[Vivagora] Brevetabilité des gènes : les Etats-Unis réouvrent le dossier

Article original [Vivagora] Brevetabilité des gènes : les Etats-Unis réouvrent le dossier.
samedi 6 février 2010
par Yaroslav Pigenet

Après la décision de l’Europe de limiter ou révoquer les brevets revendiqués par le laboratoire privé Myriad Genetics sur deux gènes impliqués dans le cancer du sein, le débat sur la brevetabilité du patrimoine génétique humain rebondit aux Etats-Unis. Plusieurs universités américaines et d’association de défense des libertés civiles viennent de porter une plainte en justice pour contester la constitutionnalité des brevets sur les gènes. La future décision de la cour, qui a entendu les arguments des « pros » et des « antis » brevets le mardi 2 février, pourrait à terme déboucher sur l’invalidation de milliers de brevets américains déjà déposés sur des séquences ADN « naturelles »…

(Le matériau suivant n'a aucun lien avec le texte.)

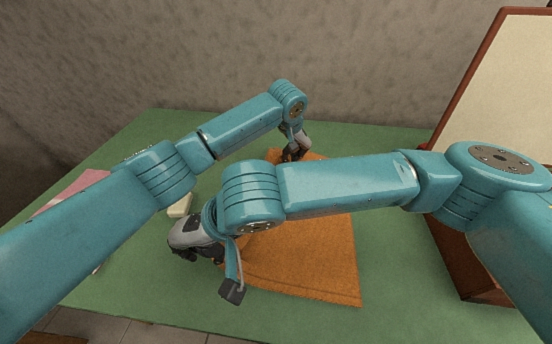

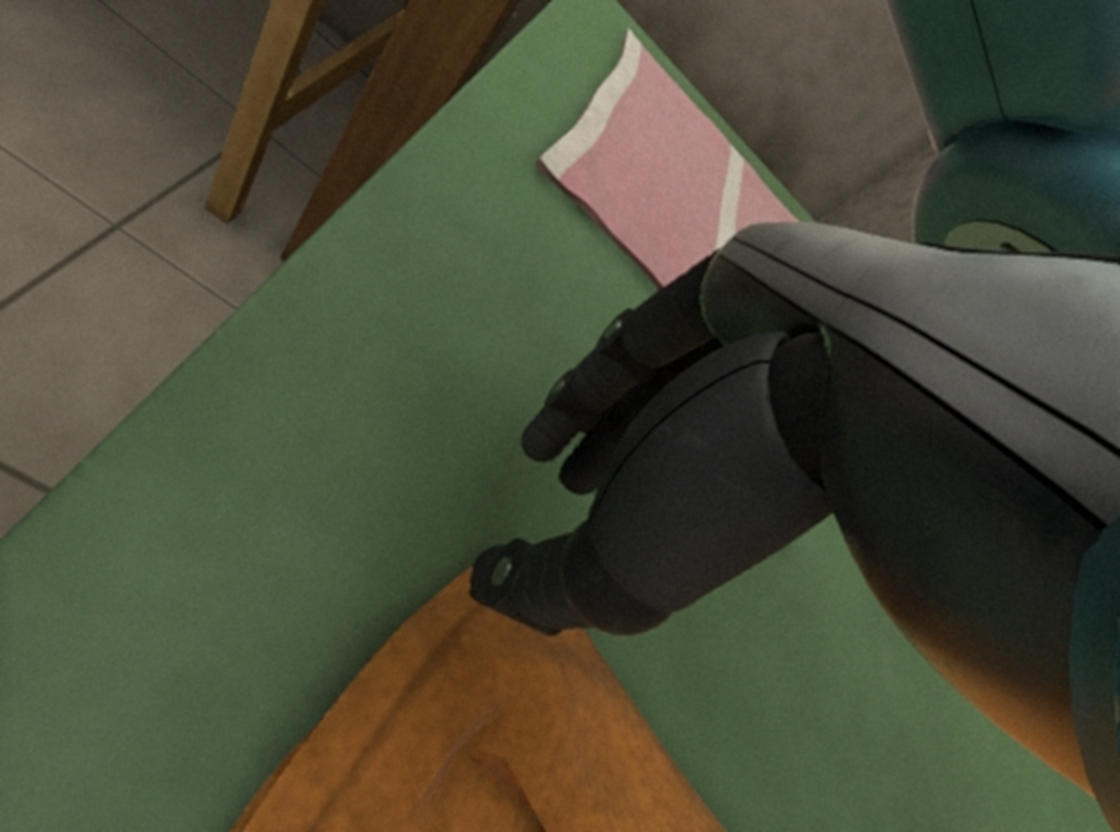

En mai dernier, la Public Patent Fondation (PUBPAT) et l’American Civil Liberties Union (ACLU) – au nom de 150 000 chercheurs, professionnels de santé et patients touchés par le cancer du sein – ont décidé de contester devant la justice étasunienne la validité légale et la constitutionnalité de plusieurs brevets déposés sur des marqueurs génétiques du cancer du sein BRCA1 et BRCA2. Selon les plaignants, ces brevets – dont les recherches ont en partie été financés par des fonds publics – « non seulement étouffent la mise au point de tests diagnostiques et les recherches de nouvelles pistes thérapeutiques, mais limitent aussi les options thérapeutiques à la disposition des femmes ». Il est vrai que Myriad Genetics – qui facture 3000 dollars tout séquençage des gènes BRCA au nom de ses brevets – s’ est efforcé jusqu’ici de faire interdire l’utilisation des séquences qu’il « détient » par plusieurs laboratoires publics travaillant sur le cancer du sein.

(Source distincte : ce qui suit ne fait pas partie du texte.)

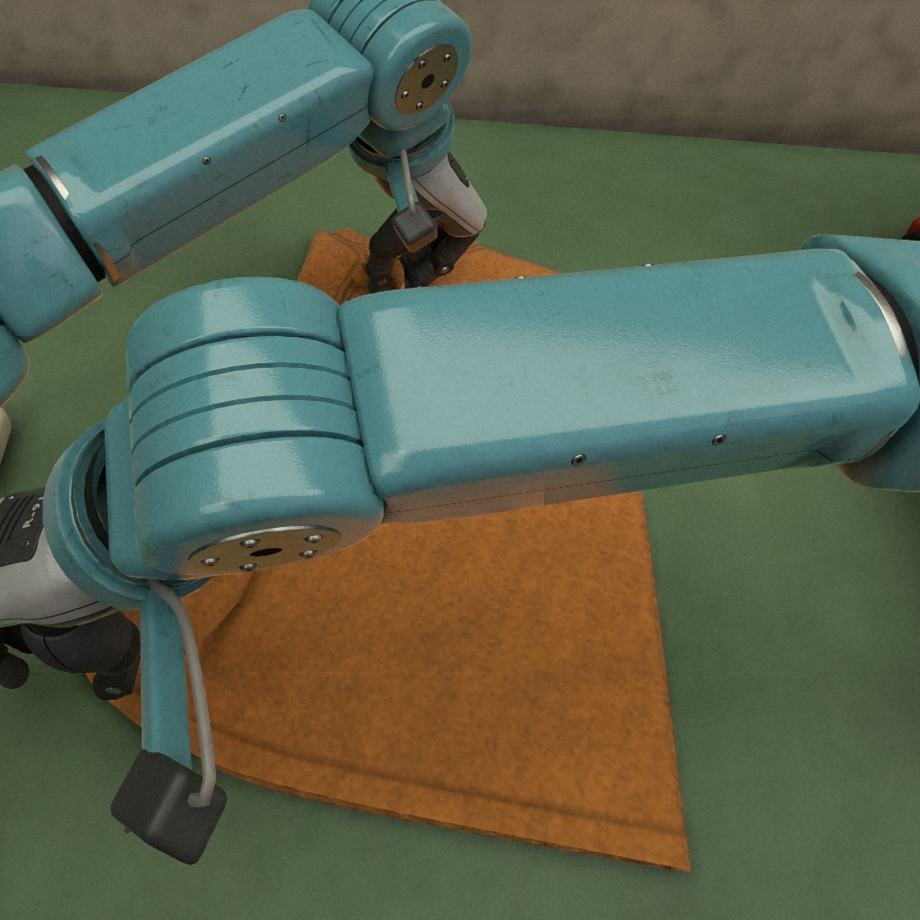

La plainte a été déposée simultanément contre l’Office américain des brevets (USPTO), qui a validé les brevets, l’Université de l’Utah qui l’a déposé et le laboratoire privé Myriad Genetics qui en détient les droits exclusifs après les avoir acquis auprès de l’Université de l’Utah dès 1994. A la suite d’une longue bataille à laquelle VivAgora a largement pris part, ces brevets – validés en 2001 par l’Office Européen des Brevets – ont été fortement limités, voire révoqués, par plusieurs pays puis par les instances européennes entre 2001 et 2008. En relançant ce débat aux États-Unis, où plus d’un millier de gènes sont déjà brevetés, l’objectif avoué des promoteurs de la plainte n’est ni plus ni moins qu’obtenir une abolition internationale des brevets sur le vivant.

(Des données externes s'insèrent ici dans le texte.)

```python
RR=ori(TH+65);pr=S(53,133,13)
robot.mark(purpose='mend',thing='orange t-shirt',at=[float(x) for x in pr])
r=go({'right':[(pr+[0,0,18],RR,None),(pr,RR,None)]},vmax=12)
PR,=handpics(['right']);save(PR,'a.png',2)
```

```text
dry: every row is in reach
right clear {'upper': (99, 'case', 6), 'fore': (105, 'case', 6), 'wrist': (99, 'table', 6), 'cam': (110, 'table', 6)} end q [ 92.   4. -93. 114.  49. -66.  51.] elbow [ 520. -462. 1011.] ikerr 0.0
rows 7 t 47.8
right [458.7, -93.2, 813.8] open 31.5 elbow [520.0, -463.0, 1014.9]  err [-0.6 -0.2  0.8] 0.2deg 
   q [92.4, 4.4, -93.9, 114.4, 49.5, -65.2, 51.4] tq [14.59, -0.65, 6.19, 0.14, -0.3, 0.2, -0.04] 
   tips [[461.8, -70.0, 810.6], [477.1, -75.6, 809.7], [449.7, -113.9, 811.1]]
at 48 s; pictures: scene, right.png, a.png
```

Le juge Robert Sweet de New York a entendu mardi les arguments des deux parties et il devrait décider prochainement s’il y a suffisamment d’éléments pour renvoyer l’affaire devant un tribunal. Les avocats de Myriad Genetics – qui a annoncé mercredi une augmentation de 67% de ses bénéfices en 2009 – ont ainsi fait valoir que « [une décision de renvoi] pourrait mener à l’invalidation de milliers de brevets biotechnologiques et, de fait, saper les fondations de toute l’industrie biotech ». En outre « le développement de nombreux médicaments et tests diagnostiques serait menacé » ont-ils averti.